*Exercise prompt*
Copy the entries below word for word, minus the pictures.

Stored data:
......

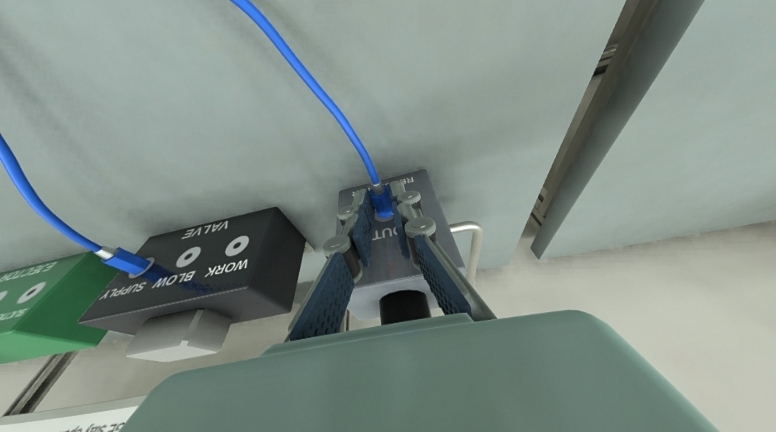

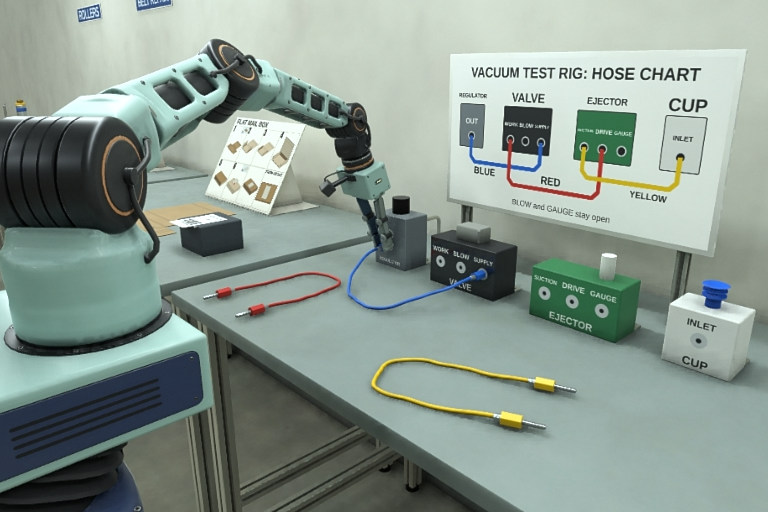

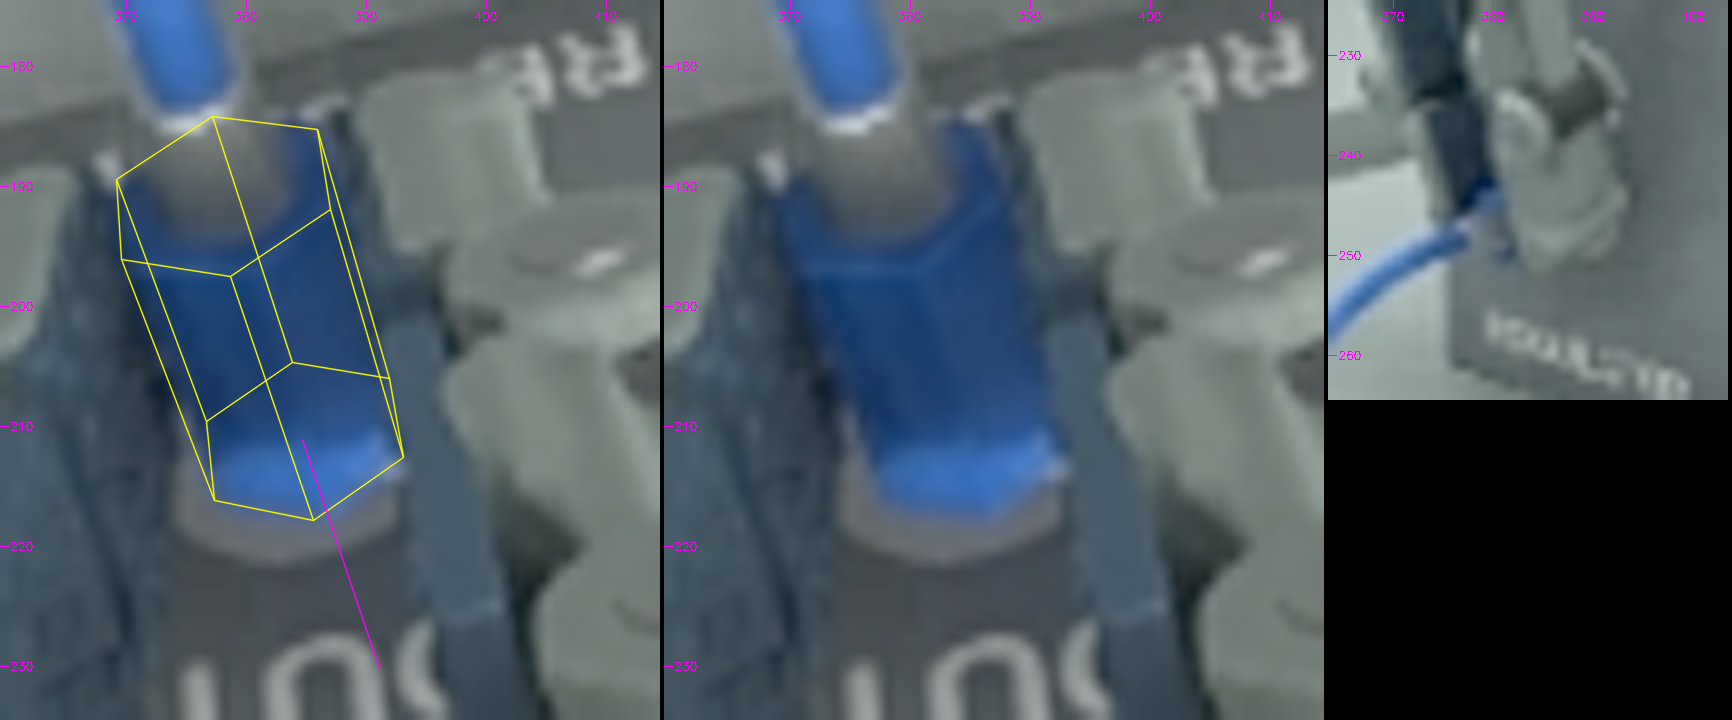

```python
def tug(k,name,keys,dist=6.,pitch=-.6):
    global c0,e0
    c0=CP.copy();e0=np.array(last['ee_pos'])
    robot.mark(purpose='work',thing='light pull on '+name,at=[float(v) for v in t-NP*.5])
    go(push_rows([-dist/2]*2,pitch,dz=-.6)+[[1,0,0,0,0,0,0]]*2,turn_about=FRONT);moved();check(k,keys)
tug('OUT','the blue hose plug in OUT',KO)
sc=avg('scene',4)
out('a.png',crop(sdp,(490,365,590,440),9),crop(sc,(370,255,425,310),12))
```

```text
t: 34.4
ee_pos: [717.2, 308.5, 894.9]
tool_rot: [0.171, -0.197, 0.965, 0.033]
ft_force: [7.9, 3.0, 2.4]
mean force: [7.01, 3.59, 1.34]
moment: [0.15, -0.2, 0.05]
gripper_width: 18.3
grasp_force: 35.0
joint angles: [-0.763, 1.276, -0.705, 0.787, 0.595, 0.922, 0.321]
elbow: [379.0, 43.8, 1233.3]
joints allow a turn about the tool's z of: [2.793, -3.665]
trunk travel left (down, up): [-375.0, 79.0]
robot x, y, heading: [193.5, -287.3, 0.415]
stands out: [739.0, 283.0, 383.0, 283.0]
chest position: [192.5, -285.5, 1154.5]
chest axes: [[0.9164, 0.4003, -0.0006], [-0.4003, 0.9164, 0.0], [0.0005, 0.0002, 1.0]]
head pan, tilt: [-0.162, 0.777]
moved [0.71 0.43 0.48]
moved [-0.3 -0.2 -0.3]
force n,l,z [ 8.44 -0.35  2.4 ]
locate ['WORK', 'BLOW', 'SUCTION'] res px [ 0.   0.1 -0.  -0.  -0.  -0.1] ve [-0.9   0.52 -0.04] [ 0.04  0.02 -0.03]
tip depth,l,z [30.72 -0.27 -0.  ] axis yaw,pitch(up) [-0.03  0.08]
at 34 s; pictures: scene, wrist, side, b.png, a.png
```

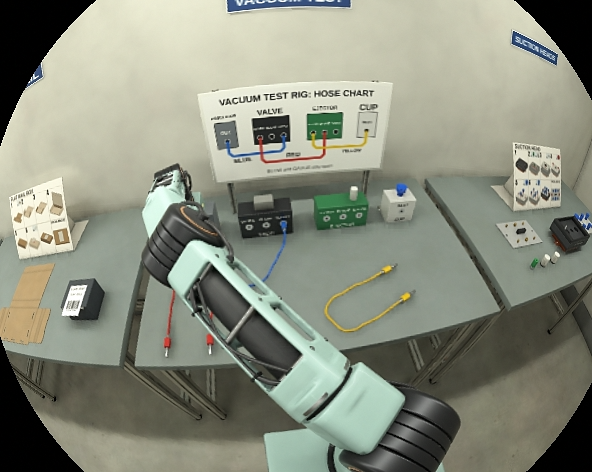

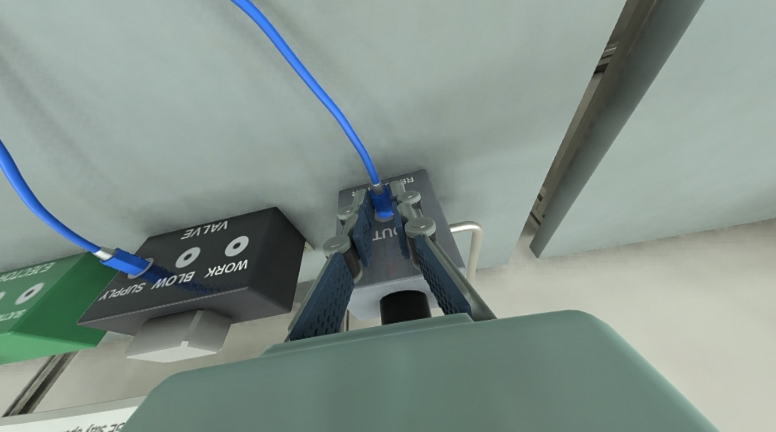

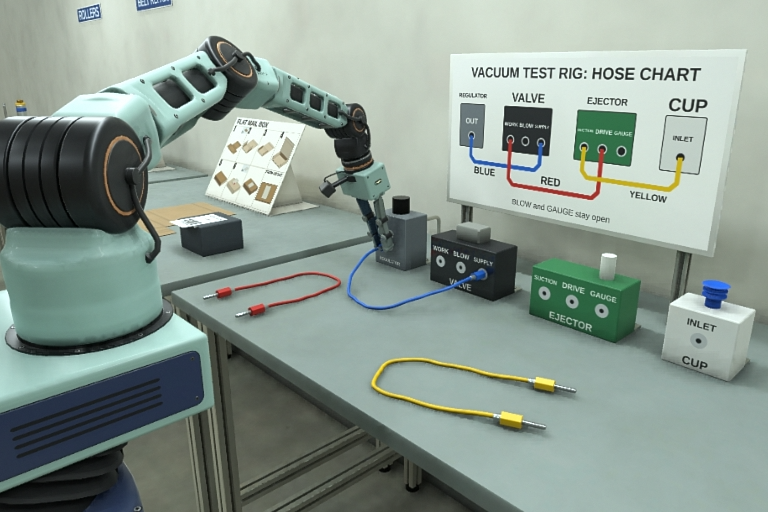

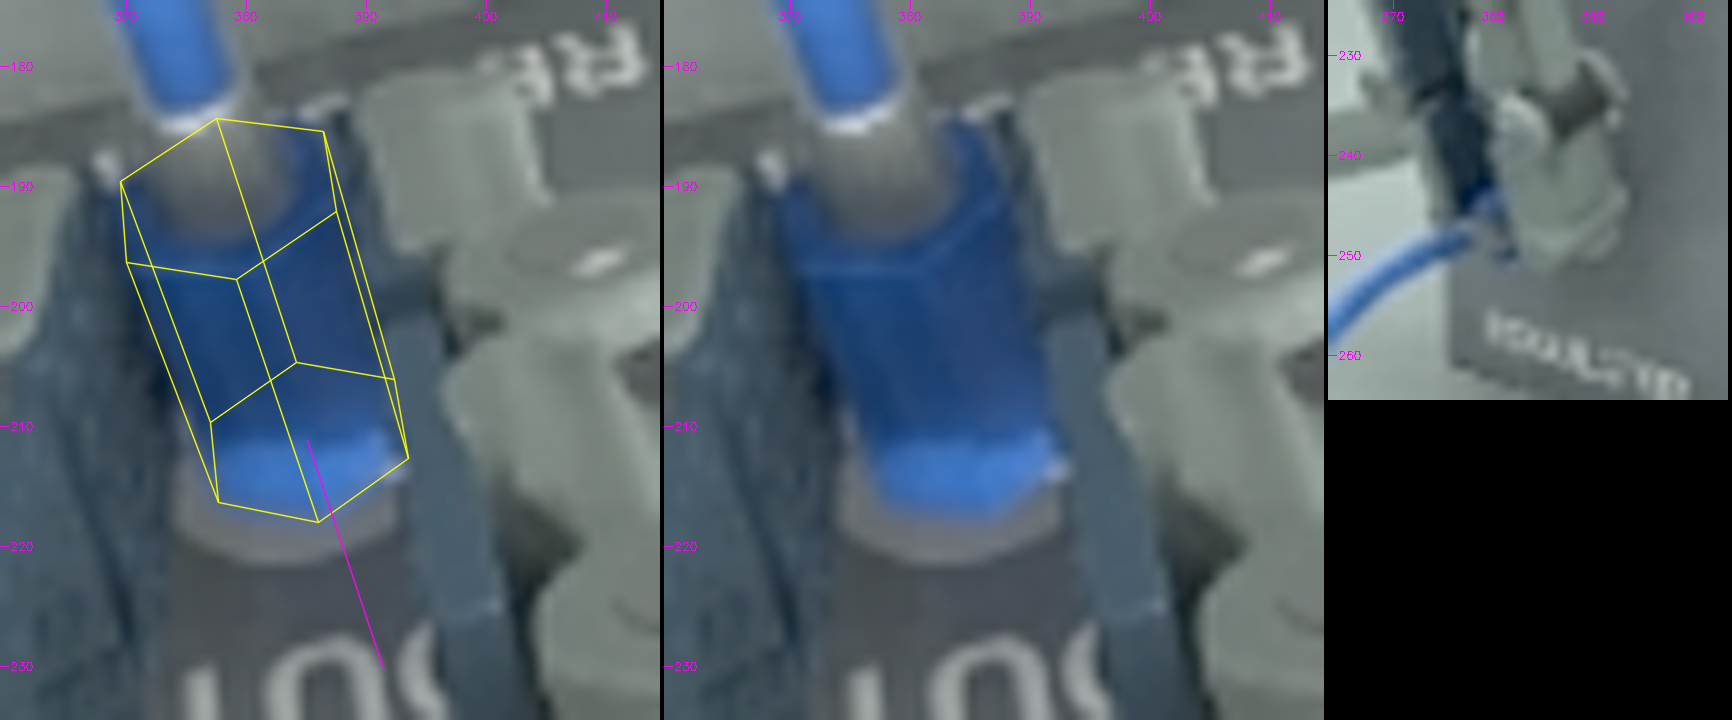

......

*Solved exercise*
```python
def tug(k,name,keys,dist=6.,pitch=-.6):
    global c0,e0
    c0=CP.copy();e0=np.array(last['ee_pos'])
    robot.mark(purpose='work',thing='light pull on '+name,at=[float(v) for v in t-NP*.5])
    go(push_rows([-dist/2]*2,pitch,dz=-.6)+[[1,0,0,0,0,0,0]]*2,turn_about=FRONT);moved();check(k,keys)
tug('OUT','the blue hose plug in OUT',KO)
sc=avg('scene',4)
out('a.png',crop(sdp,(490,365,590,440),9),crop(sc,(370,255,425,310),12))
```

```text
t: 34.4
ee_pos: [717.2, 308.5, 894.9]
tool_rot: [0.171, -0.197, 0.965, 0.033]
ft_force: [7.9, 3.0, 2.4]
mean force: [7.01, 3.59, 1.34]
moment: [0.15, -0.2, 0.05]
gripper_width: 18.3
grasp_force: 35.0
joint angles: [-0.763, 1.276, -0.705, 0.787, 0.595, 0.922, 0.321]
elbow: [379.0, 43.8, 1233.3]
joints allow a turn about the tool's z of: [2.793, -3.665]
trunk travel left (down, up): [-375.0, 79.0]
robot x, y, heading: [193.5, -287.3, 0.415]
stands out: [739.0, 283.0, 383.0, 283.0]
chest position: [192.5, -285.5, 1154.5]
chest axes: [[0.9164, 0.4003, -0.0006], [-0.4003, 0.9164, 0.0], [0.0005, 0.0002, 1.0]]
head pan, tilt: [-0.162, 0.777]
moved [0.71 0.43 0.48]
moved [-0.3 -0.2 -0.3]
force n,l,z [ 8.44 -0.35  2.4 ]
locate ['WORK', 'BLOW', 'SUCTION'] res px [ 0.   0.1 -0.  -0.  -0.  -0.1] ve [-0.9   0.52 -0.04] [ 0.04  0.02 -0.03]
tip depth,l,z [30.72 -0.27 -0.  ] axis yaw,pitch(up) [-0.03  0.08]
at 34 s; pictures: scene, wrist, side, b.png, a.png
```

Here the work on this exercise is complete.